Diabetes mellitus and the metabolic syndrome (MS) are reaching epidemic proportions in the United States, and cardiovascular disease continues to be the leading cause of death among patients with diabetes. A range of noninvasive screening tools may help reduce the morbidity and mortality of patients with diabetes because of early detection of subclinical cardiovascular disease and active monitoring of the effectiveness of therapy. Surrogate markers of subclinical disease include conventional and contrast-enhanced ultrasound imaging of carotid artery intima-media thickness (c-IMT), 2-dimensional echocardiography, coronary artery calcium imaging, cardiac magnetic resonance imaging, ankle-brachial indices, and brachial artery reactivity testing. Because these noninvasive imaging tools are relatively comfortable and entail relatively low risk to the patient, they are ideal for initial screening and for the repeated imaging that is required for monitoring the effectiveness of therapy. Moreover, when used in large numbers of patients with diabetes, prediabetes, and the MS, these imaging tools may be useful in developing and validating thresholds for the use of lipid-lowering therapy as well as clear therapeutic goals for this population. In addition, contrast-enhanced c-IMT scans now produce real-time images of the vasa vasorum and neovascularization of atherosclerotic plaque, potentially causing a paradigm shift in our view of the genesis of atherosclerosis and affecting treatment options for all populations.

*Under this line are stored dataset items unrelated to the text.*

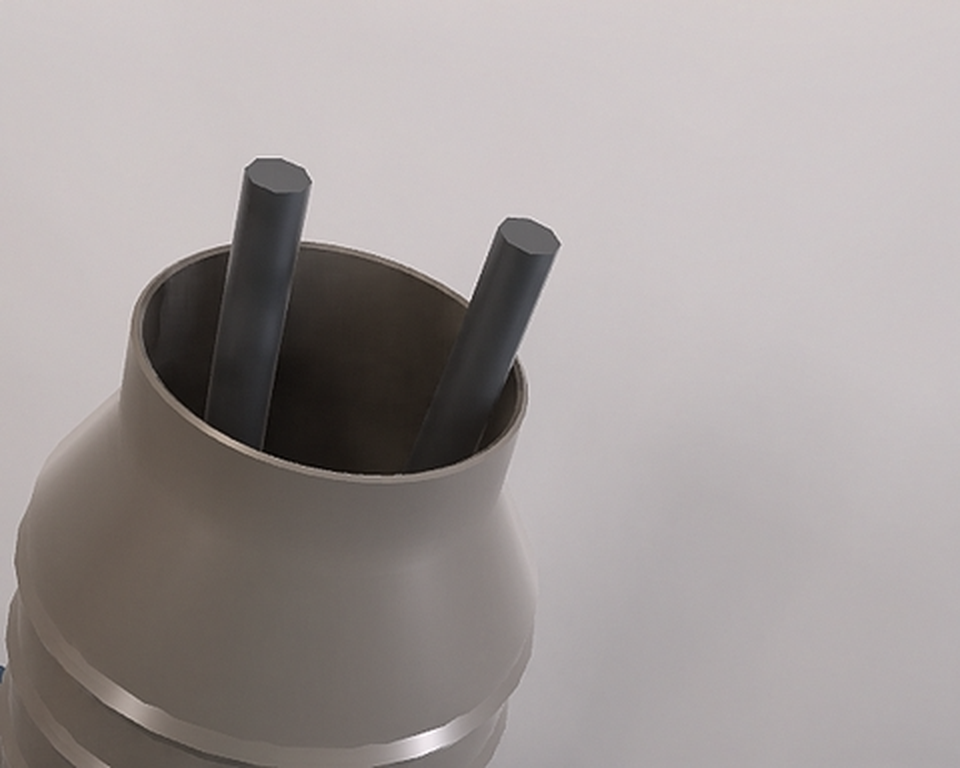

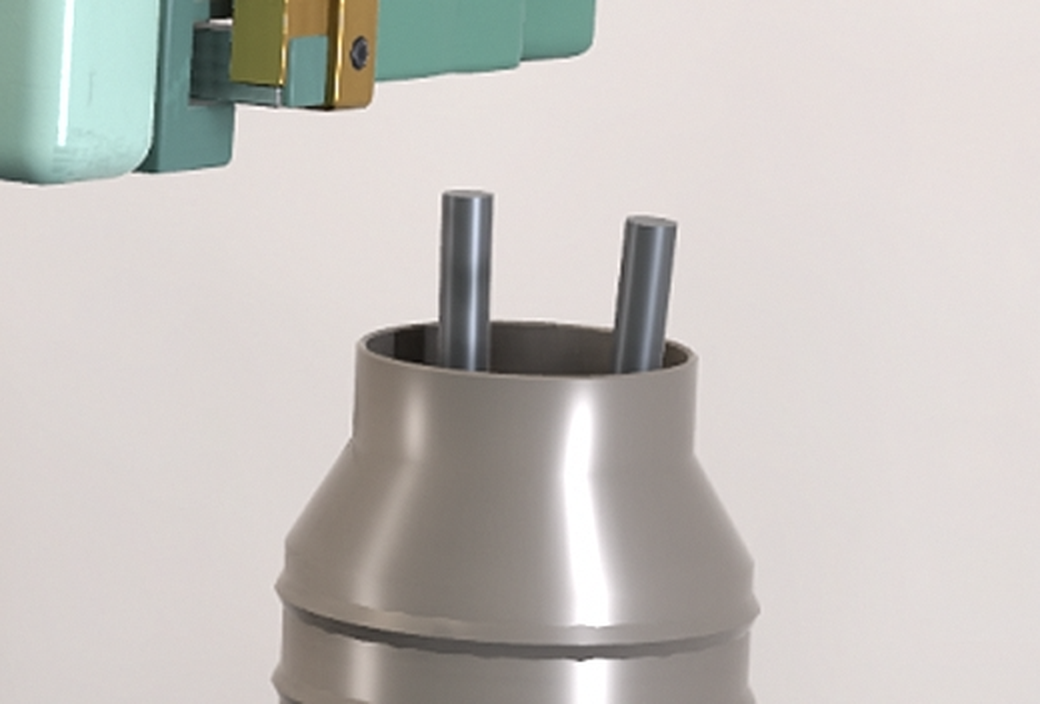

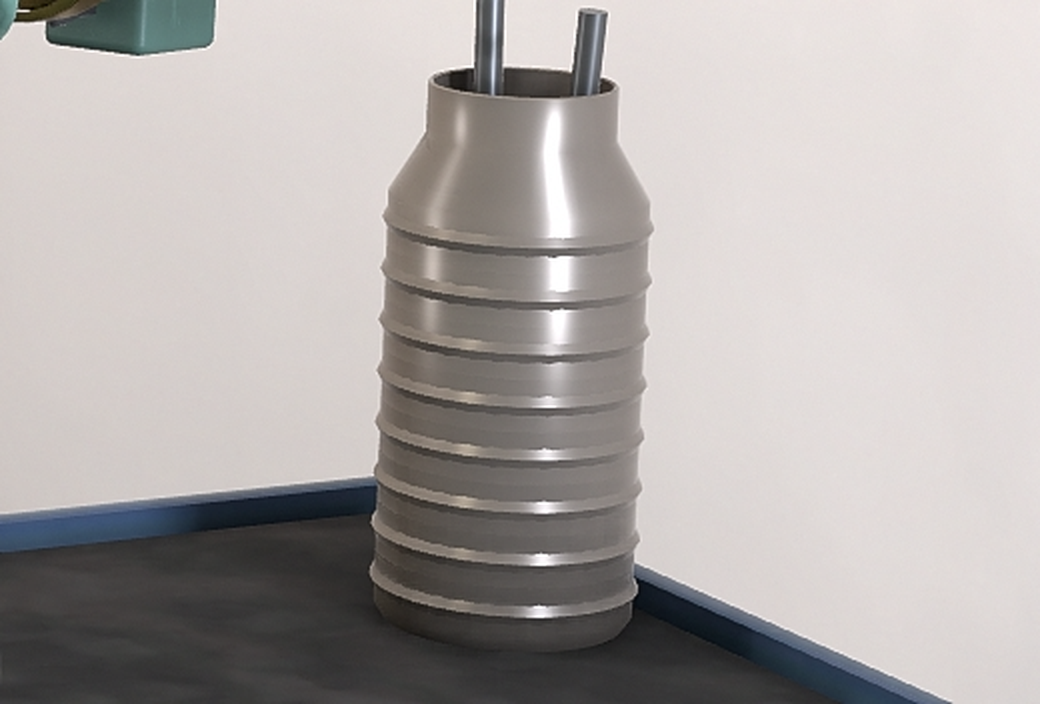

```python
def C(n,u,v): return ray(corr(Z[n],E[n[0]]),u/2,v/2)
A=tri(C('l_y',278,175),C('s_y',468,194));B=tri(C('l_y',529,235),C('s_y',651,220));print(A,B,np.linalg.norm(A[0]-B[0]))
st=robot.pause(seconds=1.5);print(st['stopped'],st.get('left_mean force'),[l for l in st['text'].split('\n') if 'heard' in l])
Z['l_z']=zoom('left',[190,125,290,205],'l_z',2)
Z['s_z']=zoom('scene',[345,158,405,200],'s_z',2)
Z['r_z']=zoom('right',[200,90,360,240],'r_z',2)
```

Thus, surrogate markers may not only help improve individual patient outcomes, they also may help direct scarce medical resources to maximize medical benefits, improve overall medical care, and minimize costs and untoward side effects.

摘要

在美国,糖尿病和代谢综合征(MS)正呈流行态势,而心血管疾病仍是糖尿病患者的主要死因。一系列非侵入性筛查工具可能有助于降低糖尿病患者的发病率和死亡率,因为它们能早期检测亚临床心血管疾病,并积极监测治疗效果。亚临床疾病的替代标志物包括颈动脉内膜中层厚度(c-IMT)的传统超声成像和对比增强超声成像、二维超声心动图、冠状动脉钙化成像、心脏磁共振成像、踝臂指数以及肱动脉反应性测试。由于这些非侵入性成像工具相对舒适,且对患者风险较低,它们非常适合用于初始筛查以及监测治疗效果所需的重复成像。此外,当应用于大量糖尿病、糖尿病前期和MS患者时,这些成像工具可能有助于制定和验证使用降脂治疗的阈值以及该人群明确的治疗目标。此外,对比增强c-IMT扫描现在可以生成滋养血管和动脉粥样硬化斑块新生血管形成的实时图像,这可能会使我们对动脉粥样硬化发生机制的看法发生范式转变,并影响所有人群的治疗选择。因此,替代标志物不仅可能有助于改善个体患者的预后,还可能有助于引导稀缺的医疗资源,以实现最大的医疗效益,改善整体医疗护理,并将成本和不良副作用降至最低。